In an opening statement yesterday, Hicks said that although Erma McKinney turned on the hot water in an incident described by her son, Otis McKinney directed the nozzle toward the boy as the child tried to dodge the searing liquid.

To make matters worse, Hicks told jurors, the couple prolonged the child’s suffering by refusing to get him medical attention for nearly a month after his injuries, hiding the boy’s misery by telling family and friends he had chicken pox and mumps.

When the McKinneys took their son to University Hospital 3½ weeks later, emergency room physicians were unable to identify the large open wounds on the boy’s back and arms. "They had never seen anything like it," Hicks said.

Public defender Richard French told jurors in an opening statement that his client was a hard-working father of two whose wife was mishandling their money and abusing her son. During their five-year marriage, Otis McKinney maintained two jobs, often working 15 hours a day, French said.

Erma McKinney was losing control of the household and her life, and although Otis McKinney tried to intervene, it was to no avail, French said.

"Otis depended on her to do the things he asked," French said.

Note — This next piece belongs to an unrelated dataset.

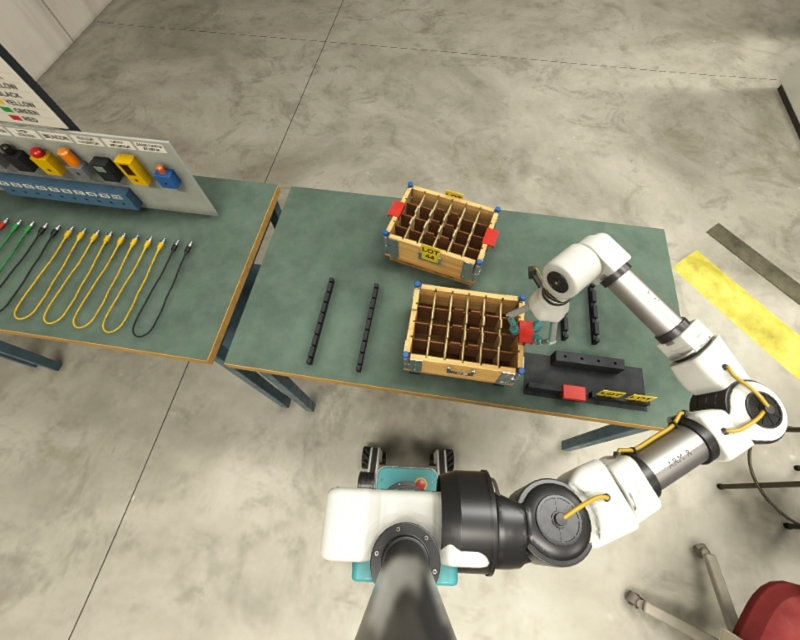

At one point, French said, Erma McKinney was accused of writing more than $5,000 in bad checks and her husband didn’t learn she wasn’t paying the bills until their electricity was turned off. He also said his client began to notice that his stepson was biting and slapping himself, and he urged his wife to get him help, which she promised to do.

French said that in 2002, Otis McKinney "received an unexpected shock" when an investigator from the Missouri Department of Family Services visited him after child-care workers noticed "red linear lines" on the boy’s back.

The child told investigators his stepfather had hit him with a belt, French said. But eventually, Erma McKinney confessed to hitting the boy with a switch.

"The case was closed when Erma promised to get counseling," French said in his opening statement.

Testifying yesterday, Columbia police Detective Bryan Liebhart described the stepfather differently. Liebhart interviewed Otis McKinney in June, two days after emergency room workers became suspicious of the injuries.

More than an hour into the interview, Liebhart testified McKinney admitted that his wife had put the boy in a hot shower because the child had come home from school with a bad report. McKinney told the detective he could recall at least 10 or 11 times that his wife used a hot shower to punish the child. He also admitted punishing the boy three times with a hot shower.